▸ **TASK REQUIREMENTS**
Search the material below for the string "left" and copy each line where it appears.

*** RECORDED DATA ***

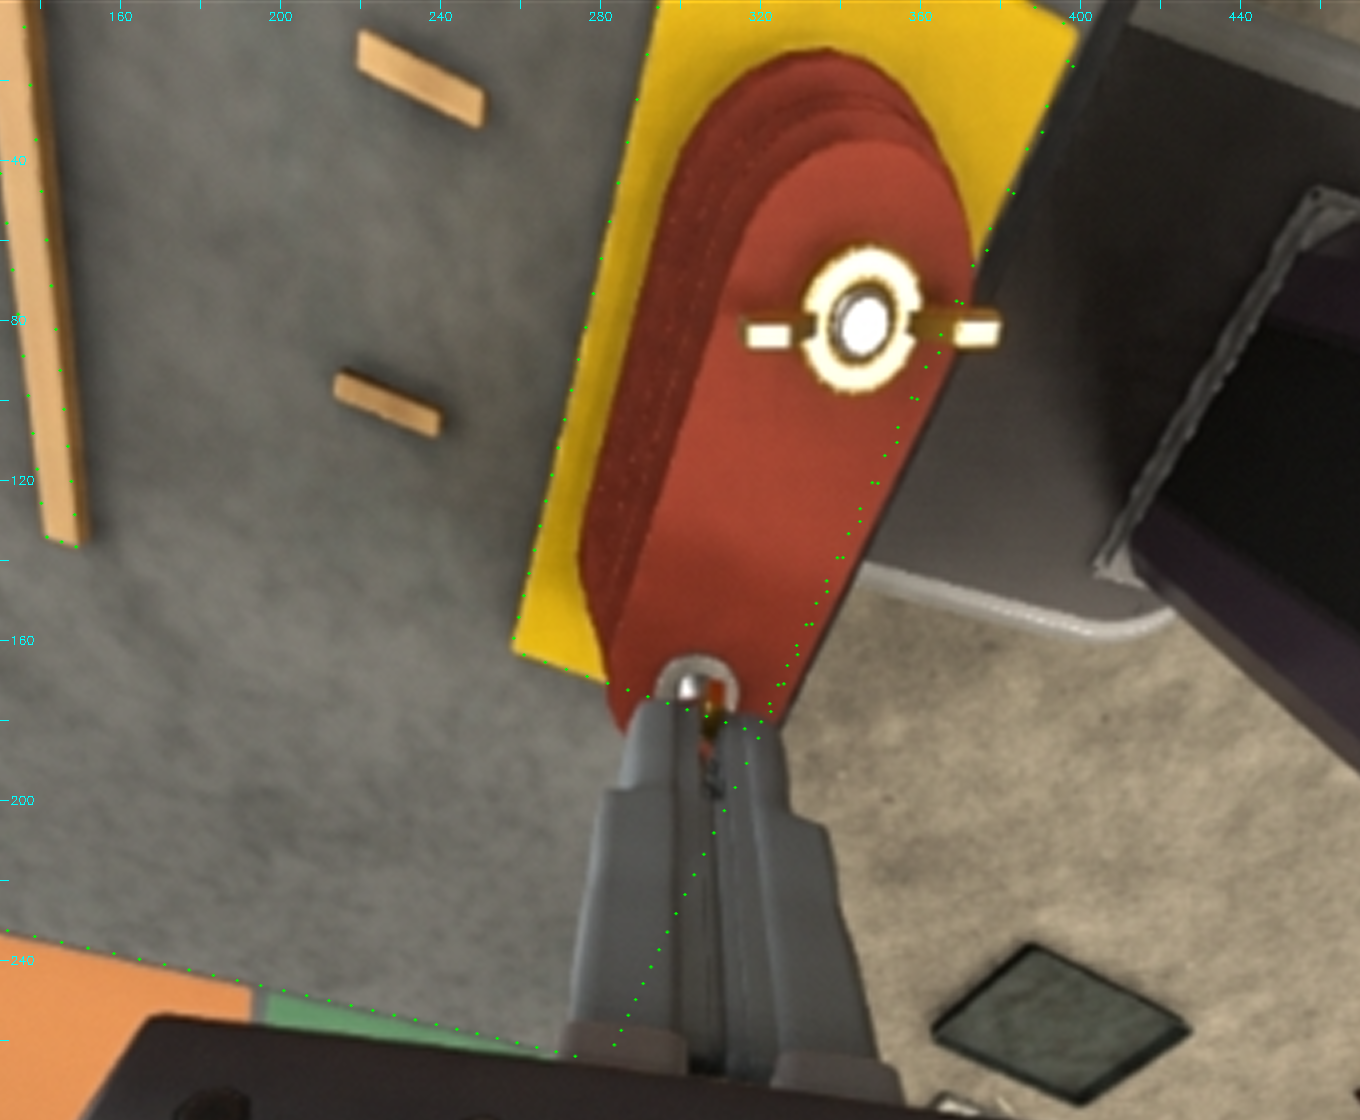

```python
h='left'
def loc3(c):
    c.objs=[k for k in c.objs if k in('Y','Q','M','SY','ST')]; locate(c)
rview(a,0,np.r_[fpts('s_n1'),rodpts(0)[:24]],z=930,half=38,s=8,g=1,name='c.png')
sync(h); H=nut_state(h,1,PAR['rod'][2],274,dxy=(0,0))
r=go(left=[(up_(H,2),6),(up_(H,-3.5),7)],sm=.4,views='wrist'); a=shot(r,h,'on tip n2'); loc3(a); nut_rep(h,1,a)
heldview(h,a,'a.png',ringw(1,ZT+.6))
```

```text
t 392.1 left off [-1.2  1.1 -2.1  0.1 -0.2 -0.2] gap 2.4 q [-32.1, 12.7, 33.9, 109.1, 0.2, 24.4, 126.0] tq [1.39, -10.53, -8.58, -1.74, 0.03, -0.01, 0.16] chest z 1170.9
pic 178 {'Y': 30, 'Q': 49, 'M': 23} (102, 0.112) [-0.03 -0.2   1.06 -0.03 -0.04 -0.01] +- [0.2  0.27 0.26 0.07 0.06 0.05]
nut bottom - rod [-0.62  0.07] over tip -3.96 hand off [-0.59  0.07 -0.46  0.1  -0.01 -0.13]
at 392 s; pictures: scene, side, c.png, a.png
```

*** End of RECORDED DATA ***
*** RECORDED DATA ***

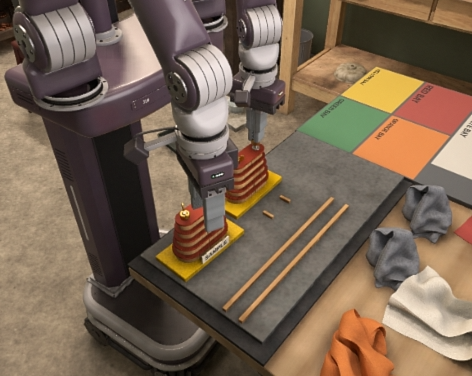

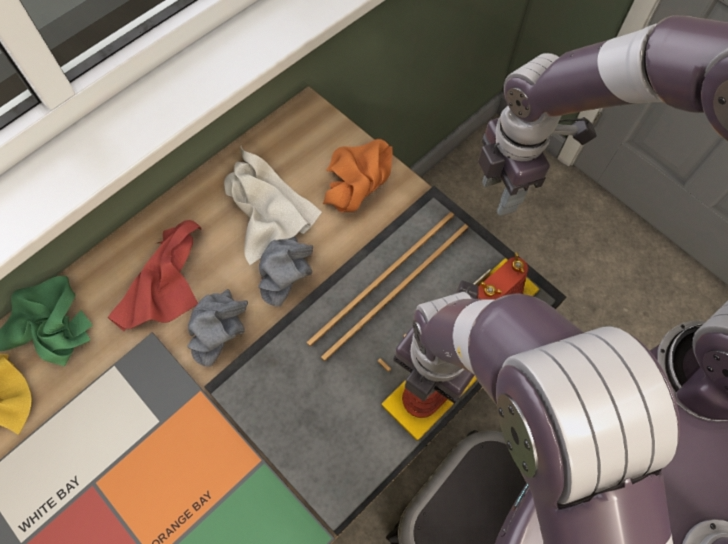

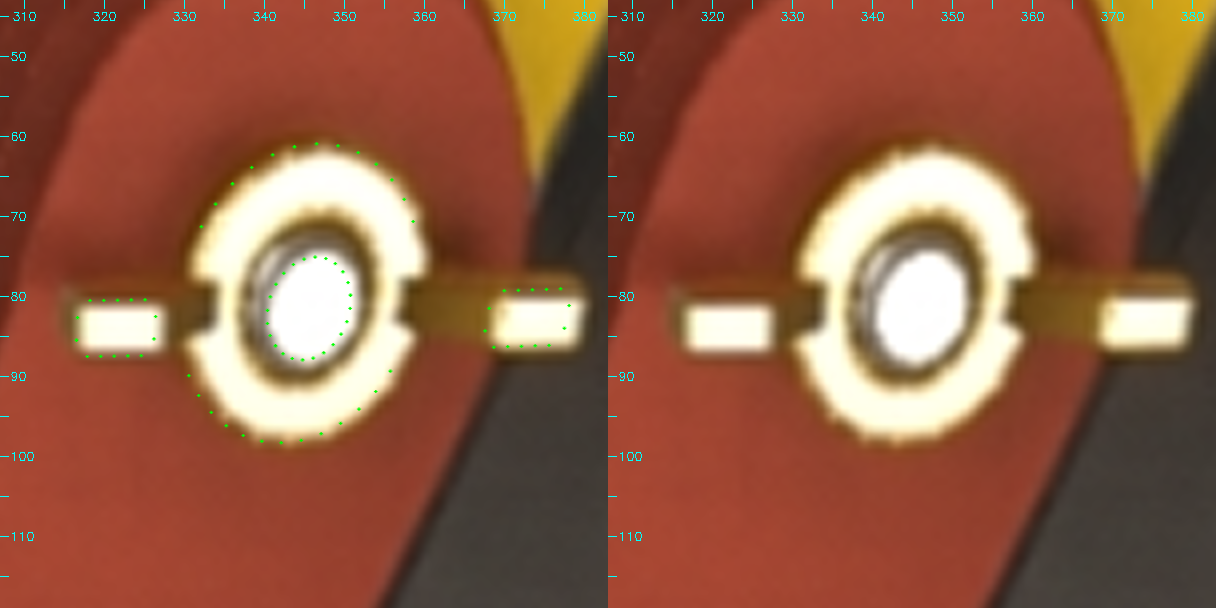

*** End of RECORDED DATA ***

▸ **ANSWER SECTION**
h='left'
r=go(left=[(up_(H,2),6),(up_(H,-3.5),7)],sm=.4,views='wrist'); a=shot(r,h,'on tip n2'); loc3(a); nut_rep(h,1,a)
t 392.1 left off [-1.2  1.1 -2.1  0.1 -0.2 -0.2] gap 2.4 q [-32.1, 12.7, 33.9, 109.1, 0.2, 24.4, 126.0] tq [1.39, -10.53, -8.58, -1.74, 0.03, -0.01, 0.16] chest z 1170.9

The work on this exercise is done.